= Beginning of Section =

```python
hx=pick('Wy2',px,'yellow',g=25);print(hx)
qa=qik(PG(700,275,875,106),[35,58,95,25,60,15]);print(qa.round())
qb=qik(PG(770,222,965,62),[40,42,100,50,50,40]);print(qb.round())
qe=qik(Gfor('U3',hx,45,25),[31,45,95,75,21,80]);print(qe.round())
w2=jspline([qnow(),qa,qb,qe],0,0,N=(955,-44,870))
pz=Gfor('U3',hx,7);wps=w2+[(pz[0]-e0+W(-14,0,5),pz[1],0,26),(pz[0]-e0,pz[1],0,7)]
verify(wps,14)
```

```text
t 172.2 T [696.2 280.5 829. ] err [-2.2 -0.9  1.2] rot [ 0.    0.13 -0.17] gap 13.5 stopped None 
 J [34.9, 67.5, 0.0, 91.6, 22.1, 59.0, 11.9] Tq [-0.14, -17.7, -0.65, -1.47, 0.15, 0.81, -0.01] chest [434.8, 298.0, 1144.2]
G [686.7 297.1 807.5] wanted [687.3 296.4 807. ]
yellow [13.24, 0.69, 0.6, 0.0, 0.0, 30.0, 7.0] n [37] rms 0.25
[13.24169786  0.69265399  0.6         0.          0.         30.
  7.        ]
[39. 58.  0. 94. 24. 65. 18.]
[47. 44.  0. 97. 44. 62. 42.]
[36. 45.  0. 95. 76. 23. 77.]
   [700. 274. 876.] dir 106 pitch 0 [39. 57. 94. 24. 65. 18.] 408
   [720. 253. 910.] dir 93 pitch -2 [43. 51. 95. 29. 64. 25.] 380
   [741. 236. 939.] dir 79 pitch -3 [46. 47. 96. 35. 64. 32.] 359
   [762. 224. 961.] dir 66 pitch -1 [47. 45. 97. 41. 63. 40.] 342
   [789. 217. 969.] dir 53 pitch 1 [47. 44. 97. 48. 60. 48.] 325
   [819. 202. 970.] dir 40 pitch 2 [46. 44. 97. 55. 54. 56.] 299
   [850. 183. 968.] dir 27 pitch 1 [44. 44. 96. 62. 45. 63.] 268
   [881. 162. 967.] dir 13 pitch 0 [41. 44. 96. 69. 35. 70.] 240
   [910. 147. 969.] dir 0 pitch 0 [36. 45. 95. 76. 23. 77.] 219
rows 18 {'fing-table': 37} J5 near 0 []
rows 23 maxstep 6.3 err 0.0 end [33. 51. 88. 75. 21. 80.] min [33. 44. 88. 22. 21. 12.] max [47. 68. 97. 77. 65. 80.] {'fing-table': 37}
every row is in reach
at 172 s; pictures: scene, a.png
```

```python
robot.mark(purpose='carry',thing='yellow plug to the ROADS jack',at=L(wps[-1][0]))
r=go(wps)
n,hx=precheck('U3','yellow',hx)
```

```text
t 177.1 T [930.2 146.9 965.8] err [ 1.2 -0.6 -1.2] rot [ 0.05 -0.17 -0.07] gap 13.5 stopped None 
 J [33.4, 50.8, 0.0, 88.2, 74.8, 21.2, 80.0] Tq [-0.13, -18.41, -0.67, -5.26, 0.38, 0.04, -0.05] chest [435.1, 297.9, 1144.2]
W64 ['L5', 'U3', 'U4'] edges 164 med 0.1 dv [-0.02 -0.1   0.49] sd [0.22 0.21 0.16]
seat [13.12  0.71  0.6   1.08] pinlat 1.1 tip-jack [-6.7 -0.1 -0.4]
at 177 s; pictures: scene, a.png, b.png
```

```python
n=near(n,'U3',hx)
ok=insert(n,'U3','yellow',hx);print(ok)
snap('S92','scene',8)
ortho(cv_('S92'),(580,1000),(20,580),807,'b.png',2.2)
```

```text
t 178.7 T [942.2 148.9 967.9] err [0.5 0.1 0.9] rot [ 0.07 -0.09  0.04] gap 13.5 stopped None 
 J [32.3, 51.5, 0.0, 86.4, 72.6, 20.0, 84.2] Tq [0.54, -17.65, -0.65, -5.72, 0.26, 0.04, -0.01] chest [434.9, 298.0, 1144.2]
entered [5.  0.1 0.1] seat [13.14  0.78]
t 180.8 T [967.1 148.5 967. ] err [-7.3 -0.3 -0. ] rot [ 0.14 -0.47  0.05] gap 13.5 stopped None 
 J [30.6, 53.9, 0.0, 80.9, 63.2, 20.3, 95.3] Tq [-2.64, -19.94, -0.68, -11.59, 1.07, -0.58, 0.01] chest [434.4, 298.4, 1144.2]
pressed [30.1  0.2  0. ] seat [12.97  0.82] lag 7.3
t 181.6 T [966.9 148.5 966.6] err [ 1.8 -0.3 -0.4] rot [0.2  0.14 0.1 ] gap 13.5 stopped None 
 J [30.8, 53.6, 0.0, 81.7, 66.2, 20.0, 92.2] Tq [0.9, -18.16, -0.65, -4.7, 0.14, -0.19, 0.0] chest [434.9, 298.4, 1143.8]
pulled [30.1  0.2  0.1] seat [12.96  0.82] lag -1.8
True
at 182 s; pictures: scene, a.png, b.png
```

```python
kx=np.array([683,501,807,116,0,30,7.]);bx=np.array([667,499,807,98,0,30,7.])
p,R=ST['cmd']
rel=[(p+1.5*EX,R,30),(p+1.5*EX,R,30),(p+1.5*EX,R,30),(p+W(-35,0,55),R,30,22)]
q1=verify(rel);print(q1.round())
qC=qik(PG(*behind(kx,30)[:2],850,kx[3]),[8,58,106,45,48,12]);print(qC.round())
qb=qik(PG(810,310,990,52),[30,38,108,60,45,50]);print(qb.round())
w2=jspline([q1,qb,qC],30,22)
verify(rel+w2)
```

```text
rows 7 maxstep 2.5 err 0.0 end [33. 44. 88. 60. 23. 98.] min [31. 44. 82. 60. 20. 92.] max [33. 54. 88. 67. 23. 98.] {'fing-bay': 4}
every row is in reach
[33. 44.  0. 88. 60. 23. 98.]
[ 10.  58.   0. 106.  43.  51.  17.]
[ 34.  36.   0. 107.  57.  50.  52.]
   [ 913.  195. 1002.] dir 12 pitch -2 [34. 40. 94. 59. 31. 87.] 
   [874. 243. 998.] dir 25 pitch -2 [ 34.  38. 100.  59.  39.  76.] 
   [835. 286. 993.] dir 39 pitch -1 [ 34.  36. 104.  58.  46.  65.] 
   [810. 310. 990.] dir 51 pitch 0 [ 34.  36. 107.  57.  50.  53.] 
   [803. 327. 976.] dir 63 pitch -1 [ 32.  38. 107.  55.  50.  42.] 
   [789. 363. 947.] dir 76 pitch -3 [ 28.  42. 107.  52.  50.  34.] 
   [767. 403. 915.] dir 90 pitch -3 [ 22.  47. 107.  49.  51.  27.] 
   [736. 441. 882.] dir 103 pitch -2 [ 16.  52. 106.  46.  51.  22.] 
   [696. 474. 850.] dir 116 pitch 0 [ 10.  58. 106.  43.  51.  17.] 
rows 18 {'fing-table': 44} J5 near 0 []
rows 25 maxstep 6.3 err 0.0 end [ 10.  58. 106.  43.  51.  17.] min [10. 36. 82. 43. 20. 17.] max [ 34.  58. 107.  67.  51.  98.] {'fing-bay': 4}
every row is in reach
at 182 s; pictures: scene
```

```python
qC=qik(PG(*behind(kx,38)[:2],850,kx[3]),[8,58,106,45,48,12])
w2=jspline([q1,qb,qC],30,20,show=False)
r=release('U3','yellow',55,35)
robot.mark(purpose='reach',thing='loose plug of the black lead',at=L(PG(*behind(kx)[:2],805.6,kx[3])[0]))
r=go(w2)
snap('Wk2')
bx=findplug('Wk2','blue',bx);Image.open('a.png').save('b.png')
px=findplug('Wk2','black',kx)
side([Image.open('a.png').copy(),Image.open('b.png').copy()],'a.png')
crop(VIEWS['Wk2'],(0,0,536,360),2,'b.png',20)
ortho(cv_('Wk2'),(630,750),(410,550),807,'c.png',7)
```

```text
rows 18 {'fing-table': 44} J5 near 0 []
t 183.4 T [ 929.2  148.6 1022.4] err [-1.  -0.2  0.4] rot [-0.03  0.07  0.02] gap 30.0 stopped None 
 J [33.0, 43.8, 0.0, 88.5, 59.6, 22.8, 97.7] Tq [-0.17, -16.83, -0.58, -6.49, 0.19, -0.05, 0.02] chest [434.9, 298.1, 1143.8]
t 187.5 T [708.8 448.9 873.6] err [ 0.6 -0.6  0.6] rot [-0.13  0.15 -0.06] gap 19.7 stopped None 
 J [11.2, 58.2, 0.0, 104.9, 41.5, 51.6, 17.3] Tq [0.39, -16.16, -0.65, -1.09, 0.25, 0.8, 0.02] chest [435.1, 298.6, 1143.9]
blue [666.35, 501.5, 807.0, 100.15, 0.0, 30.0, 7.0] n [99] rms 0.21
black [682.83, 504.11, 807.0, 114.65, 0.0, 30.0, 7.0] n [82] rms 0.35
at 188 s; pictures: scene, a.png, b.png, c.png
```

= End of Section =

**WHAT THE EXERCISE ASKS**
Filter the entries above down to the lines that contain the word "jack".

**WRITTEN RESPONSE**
robot.mark(purpose='carry',thing='yellow plug to the ROADS jack',at=L(wps[-1][0]))
seat [13.12  0.71  0.6   1.08] pinlat 1.1 tip-jack [-6.7 -0.1 -0.4]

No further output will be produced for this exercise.